U.S. legislators are 71.2 percent male and 28.8 percent female in a nation that is 50.8 percent female and 48.2 percent male.
From a partisan standpoint across the nation’s 7,383 state legislators, 52 percent are Republican, 47 percent are Democrat and the remaining one percent are independent, other, or undecided. Republicans control 61 percent of state legislatures nationally while Democrats control 37 percent, one state legislature is divided, and Nebraska’s unicameral and bipartisan legislature is not included in the count.
But in Mississippi, our state’s 174 legislators at the beginning of this year were 68.97 percent white, 28.74 percent African American, and .57 percent each Hispanic, Native American and other. That’s in a state with a population – according to the U.S. Census – that is 59.1 percent white, 37.8 percent African American, 3.4 percent Hispanic, and .6 percent Native American.
Mississippi lawmakers are 85.1 percent male and 14.9 percent female in a state that is 51.5 percent female and 48.5 percent male.
From a partisan standpoint, Republicans (at the beginning of the 2019 session) controlled the Mississippi Legislature with a 72-48 margin with two vacancies in the House of Representatives and with a 33-19 margin in the State Senate.

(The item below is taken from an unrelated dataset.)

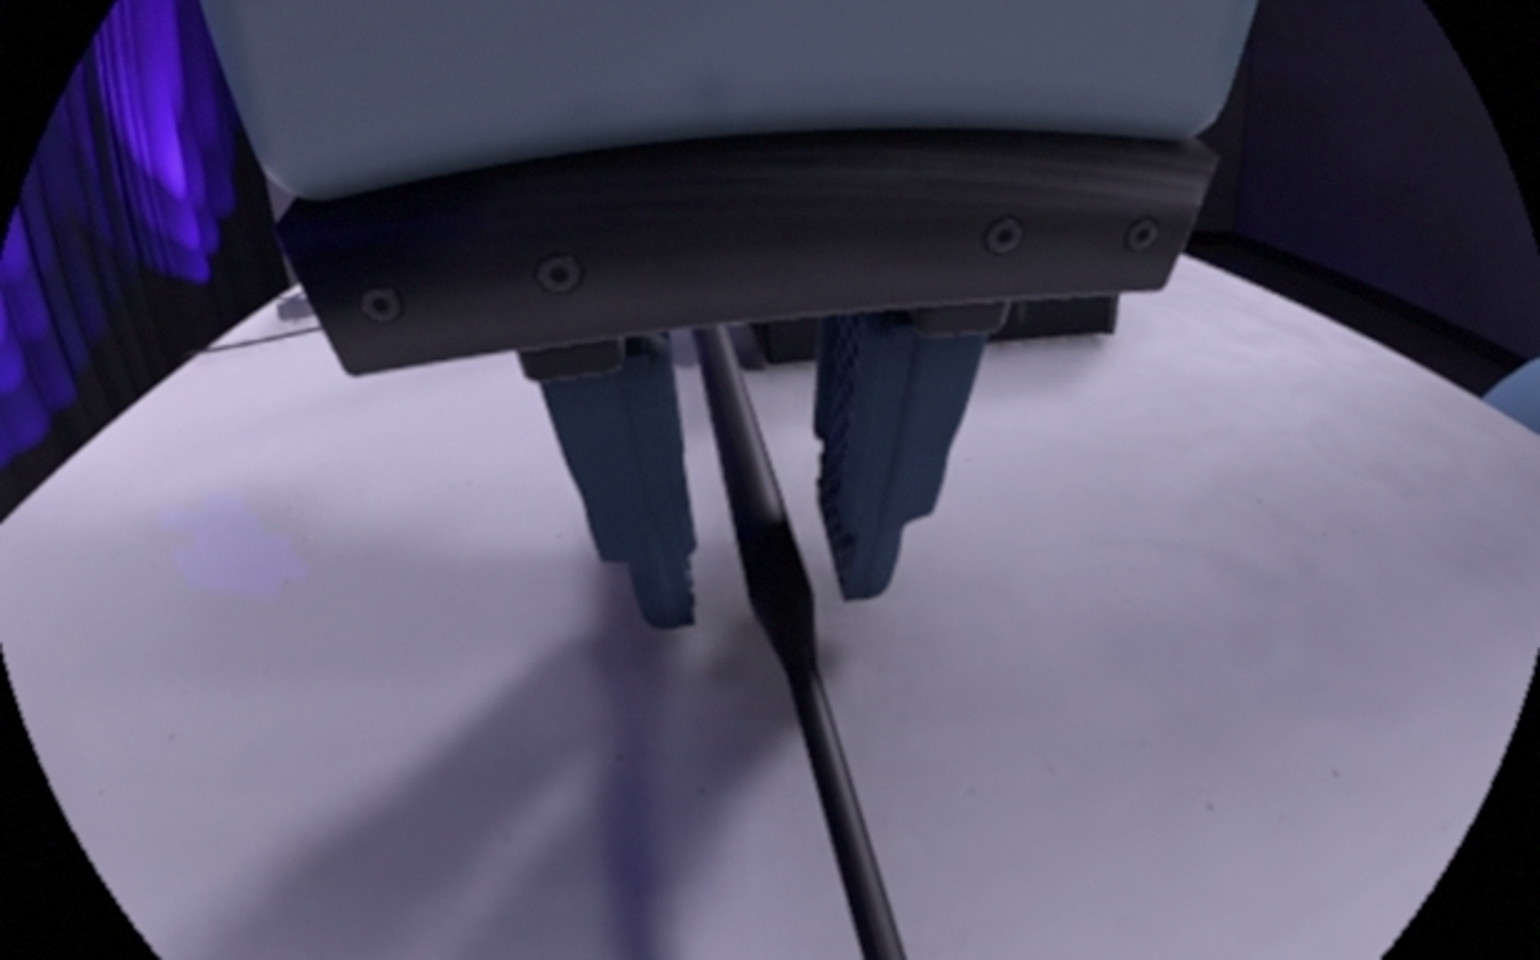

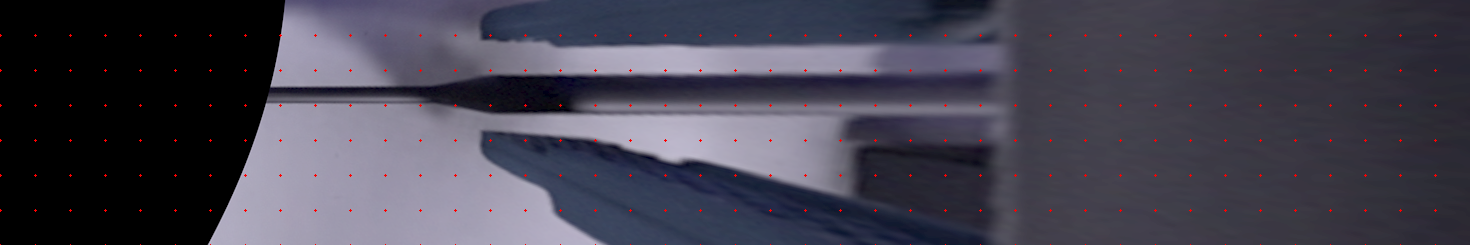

The 2019 general election in terms of the Legislature are unlikely to significantly redistribute the partisan mathematics as Republicans appear likely to pick up at least a couple of net Senate seats. The House appears headed for no real changes to the present Republican majority.

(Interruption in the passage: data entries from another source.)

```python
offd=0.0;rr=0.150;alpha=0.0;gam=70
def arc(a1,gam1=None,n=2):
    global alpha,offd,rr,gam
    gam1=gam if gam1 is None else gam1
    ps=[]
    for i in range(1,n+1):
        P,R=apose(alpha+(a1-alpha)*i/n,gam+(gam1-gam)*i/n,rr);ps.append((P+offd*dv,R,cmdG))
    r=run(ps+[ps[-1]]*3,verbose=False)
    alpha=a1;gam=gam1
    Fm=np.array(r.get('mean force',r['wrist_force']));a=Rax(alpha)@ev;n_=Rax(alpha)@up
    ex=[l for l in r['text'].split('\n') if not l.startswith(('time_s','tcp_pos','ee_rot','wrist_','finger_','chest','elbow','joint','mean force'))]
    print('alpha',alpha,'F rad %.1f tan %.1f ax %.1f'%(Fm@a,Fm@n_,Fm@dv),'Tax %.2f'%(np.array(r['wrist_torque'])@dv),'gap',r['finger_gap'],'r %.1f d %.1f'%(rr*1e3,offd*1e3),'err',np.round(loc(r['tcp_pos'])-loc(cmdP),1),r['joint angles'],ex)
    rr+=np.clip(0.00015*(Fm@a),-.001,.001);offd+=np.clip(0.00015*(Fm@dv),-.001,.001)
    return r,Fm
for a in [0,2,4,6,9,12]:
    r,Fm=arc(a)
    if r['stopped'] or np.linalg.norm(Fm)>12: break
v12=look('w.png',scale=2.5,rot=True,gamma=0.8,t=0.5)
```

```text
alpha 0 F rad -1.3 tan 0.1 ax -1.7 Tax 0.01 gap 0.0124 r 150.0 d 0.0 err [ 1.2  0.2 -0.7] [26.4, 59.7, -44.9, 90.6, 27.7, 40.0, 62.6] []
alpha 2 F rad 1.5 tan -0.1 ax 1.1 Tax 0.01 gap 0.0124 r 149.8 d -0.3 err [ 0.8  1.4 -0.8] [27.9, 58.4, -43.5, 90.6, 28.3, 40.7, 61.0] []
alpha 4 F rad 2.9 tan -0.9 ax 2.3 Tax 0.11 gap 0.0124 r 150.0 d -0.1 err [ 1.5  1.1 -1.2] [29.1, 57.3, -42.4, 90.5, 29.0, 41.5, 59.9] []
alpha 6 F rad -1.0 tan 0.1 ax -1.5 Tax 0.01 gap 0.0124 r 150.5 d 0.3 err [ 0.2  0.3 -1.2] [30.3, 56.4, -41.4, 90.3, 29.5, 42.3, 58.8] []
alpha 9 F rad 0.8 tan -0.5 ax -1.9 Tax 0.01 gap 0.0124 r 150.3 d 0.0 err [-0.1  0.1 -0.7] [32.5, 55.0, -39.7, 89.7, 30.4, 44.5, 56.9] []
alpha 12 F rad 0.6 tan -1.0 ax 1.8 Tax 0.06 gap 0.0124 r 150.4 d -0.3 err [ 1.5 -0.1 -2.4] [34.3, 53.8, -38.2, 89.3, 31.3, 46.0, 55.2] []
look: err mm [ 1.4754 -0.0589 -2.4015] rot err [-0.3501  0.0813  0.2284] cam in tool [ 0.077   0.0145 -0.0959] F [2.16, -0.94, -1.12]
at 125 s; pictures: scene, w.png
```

What will be different is the legislative leadership. While there is no indication that House Speaker Philip Gunn, the Republican who succeeded Democrat Billy McCoy of Rienzi in the leadership post in 2011, doesn’t have the support to be returned to the post, that’s about the only stability in the present legislative leadership.
House Speaker Pro Tempore Greg Snowden, the Meridian Republican, was defeated in his re-election bid. There are several possible potential successors to Snowden but suffice to say new leadership is coming to that key position.
Over in the State Senate, two-term GOP Lt. Gov. Tate Reeves is running for governor while State Senate President Pro Tempore Terry C. Burton stepped down from the post early in 2019 and did not seek re-election. Veteran Sen. Grey Tollison, R-Oxford, was elected to succeed Burton – but that after he had announced his intention not to seek Senate re-election.
There will be a new lieutenant governor and a new Senate president pro tempore leading that chamber in January in addition to a successor to Snowden in the House pro tem post.
There has been significant turnover in both houses of the Mississippi Legislature, which will guarantee new faces in the committee leadership positions as well.
The marquee political matchup in the 2019 Mississippi general election is the governor’s race between Reeves and Democratic Attorney General Jim Hood. But from a governing standpoint for what will clearly be a GOP-dominated Legislature, the winner of the race for lieutenant governor between Republican Delbert Hosemann and Democrat Jay Hughes is equally impactful.